John Kiriakou: CIA whistle-blower?
Hmmm. The last time we made note of retired CIA agent John Kiriakou six years ago, he had just confirmed the use of waterboarding during the interrogation of al-Qaeda suspect Abu Zubaydah—and by all appearances seemed to be justifying it. Kiriakou said that the tactic's efficacy in helping to disrupt "a number of attacks, maybe dozens" outweighed its harshness. Now he's just been sentenced to 30 months in prison for blowing the cover on a fellow CIA agent. Having copped a plea in the case, he nonetheless portrays himself as a "whistleblower" on CIA torture. The judge didn't buy it. "This is not a case of a whistleblower," US District Judge Leonie Brinkema told Kiriakou at his sentencing hearing. "This is a case of a man who betrayed a solemn trust." (Government Security News, Jan. 28)
The Defend John Kiriakou website states:
The prosecutors have not claimed that John talked to any foreign government, passed any government documents or accepted funds from anyone hostile to the United States. Instead, according to the facts asserted in the indictment, he committed the "crime" of responding honestly to a query from the New York Times related to the agency's interrogation program under the Bush Administration, which included waterboarding.
According to the New York Times on Jan. 5:
On Jan. 25, Mr. Kiriakou is scheduled to be sentenced to 30 months in prison as part of a plea deal in which he admitted violating the Intelligence Identities Protection Act by e-mailing the name of a covert CIA officer to a freelance reporter, who did not publish it. The law was passed in 1982, aimed at radical publications that deliberately sought to out undercover agents, exposing their secret work and endangering their lives.
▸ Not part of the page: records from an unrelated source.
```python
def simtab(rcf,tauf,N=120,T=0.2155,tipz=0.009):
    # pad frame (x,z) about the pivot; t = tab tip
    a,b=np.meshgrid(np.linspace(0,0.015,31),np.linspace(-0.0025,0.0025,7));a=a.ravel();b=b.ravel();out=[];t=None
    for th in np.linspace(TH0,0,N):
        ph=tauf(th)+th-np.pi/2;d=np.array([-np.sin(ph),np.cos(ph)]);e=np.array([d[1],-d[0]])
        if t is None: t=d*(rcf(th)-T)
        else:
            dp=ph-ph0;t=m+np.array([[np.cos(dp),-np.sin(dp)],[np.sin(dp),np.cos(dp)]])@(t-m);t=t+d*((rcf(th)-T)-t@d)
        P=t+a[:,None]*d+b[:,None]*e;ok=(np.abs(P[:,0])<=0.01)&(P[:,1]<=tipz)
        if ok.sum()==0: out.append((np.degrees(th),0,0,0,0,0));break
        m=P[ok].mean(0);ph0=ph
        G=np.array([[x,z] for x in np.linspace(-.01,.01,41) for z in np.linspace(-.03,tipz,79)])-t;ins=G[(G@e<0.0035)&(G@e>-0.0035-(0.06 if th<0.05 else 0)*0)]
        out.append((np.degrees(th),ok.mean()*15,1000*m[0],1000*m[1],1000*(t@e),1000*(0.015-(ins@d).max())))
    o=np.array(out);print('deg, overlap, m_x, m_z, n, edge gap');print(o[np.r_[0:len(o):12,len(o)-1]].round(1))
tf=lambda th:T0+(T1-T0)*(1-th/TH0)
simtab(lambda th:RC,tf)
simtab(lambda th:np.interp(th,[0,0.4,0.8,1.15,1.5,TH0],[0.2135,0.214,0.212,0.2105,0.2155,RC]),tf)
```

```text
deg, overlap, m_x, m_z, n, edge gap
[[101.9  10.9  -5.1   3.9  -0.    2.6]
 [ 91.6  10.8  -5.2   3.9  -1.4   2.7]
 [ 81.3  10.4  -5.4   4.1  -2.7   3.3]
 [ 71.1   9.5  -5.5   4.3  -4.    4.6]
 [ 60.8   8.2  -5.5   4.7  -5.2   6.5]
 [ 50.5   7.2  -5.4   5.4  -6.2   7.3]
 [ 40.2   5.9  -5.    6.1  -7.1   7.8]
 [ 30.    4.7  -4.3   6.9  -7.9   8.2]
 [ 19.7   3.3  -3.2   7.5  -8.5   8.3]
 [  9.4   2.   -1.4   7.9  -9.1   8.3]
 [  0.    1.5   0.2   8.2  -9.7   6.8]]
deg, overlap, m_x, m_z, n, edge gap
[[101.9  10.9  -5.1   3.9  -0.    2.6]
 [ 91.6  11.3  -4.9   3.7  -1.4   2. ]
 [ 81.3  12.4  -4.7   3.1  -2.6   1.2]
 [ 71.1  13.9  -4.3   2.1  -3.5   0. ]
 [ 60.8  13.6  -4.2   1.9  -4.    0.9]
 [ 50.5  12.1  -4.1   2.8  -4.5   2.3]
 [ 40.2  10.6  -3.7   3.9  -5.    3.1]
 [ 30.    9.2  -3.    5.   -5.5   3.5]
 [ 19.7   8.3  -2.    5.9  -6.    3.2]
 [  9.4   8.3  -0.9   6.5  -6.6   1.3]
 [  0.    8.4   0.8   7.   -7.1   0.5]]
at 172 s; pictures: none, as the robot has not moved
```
In more than six decades of fraught interaction between the agency and the news media, John Kiriakou is the first current or former CIA officer to be convicted of disclosing classified information to a reporter.
Kiriakou does seem to be the first ex-CIA agent to have spoken publicly about waterboarding, but whether he did this to blow the whistle is quesitonable. He portrays it that way now, telling Al Jazeera Jan. 31:
"Ever since I first heard the CIA had begun torturing prisoners I had a problem with it. I had a moral problem, an ethical problem with it. It's not something we were ever trained in. It's not something we were ever asked to do before September 11, indeed before we started capturing prisoners in 2002. I didn't think it was necessary."
Democracy Now seemingly accepts this version of his motives, flat-out calling him a "whistle-blower," without quotation marks. Fairness & Accuracy in Reporting (FAIR) is a little more skeptical, resurrecting this quote from the New York Times of April 27, 2009:
Some critics say that the now-discredited information shared by Mr. Kiriakou and other sources heightened the public perception of waterboarding as an effective interrogation technique. "I think it was sanitized by the way it was described" in press accounts, said John Sifton, a former lawyer for Human Rights Watch, an advocacy group.
FAIR's own Peter Hart comments:
Claiming that torture was necessary and that it worked—but then having second thoughts about it—is not why Kiriakou is likely headed to prison. As the recent [Jan. 5] Times piece explained, Kirikaou was in touch with a freelance reporter who was looking for the name of a CIA officer who had carried out some administrative aspects of the rendition program. Kiriakou recalled that person's name, and passed it along to the reporter–in part, he says, because he believed this officer had retired. As he told the Times, "If I'd known the guy was still under cover… I would never have mentioned him."
The government seems especially outraged that a CIA torturer's name made it to human right lawyers defending Guantanamo prisoners–that would seem to be the reason Kiriakou's case was pursued, and why he's likely going to prison.
Those facts alone should outrage people who think that the public should know more about the government's torture programs; and the fact that the person facing the most severe punishment for the CIA's torture program is someone who spoke about it is absurd. But it's important to recall that Kiriakou's role in the media debate over torture was, in effect, to endorse the practice—albeit with some caveats.
Even if Kiriakou is trying to tidy up his role in the waterboarding, Hart notes that the "only person to do time for the CIA's torture policies appears to be a guy who spoke publicly about them, not any of the people who did the actual torturing." However you slice it, that's certainly a perverse irony.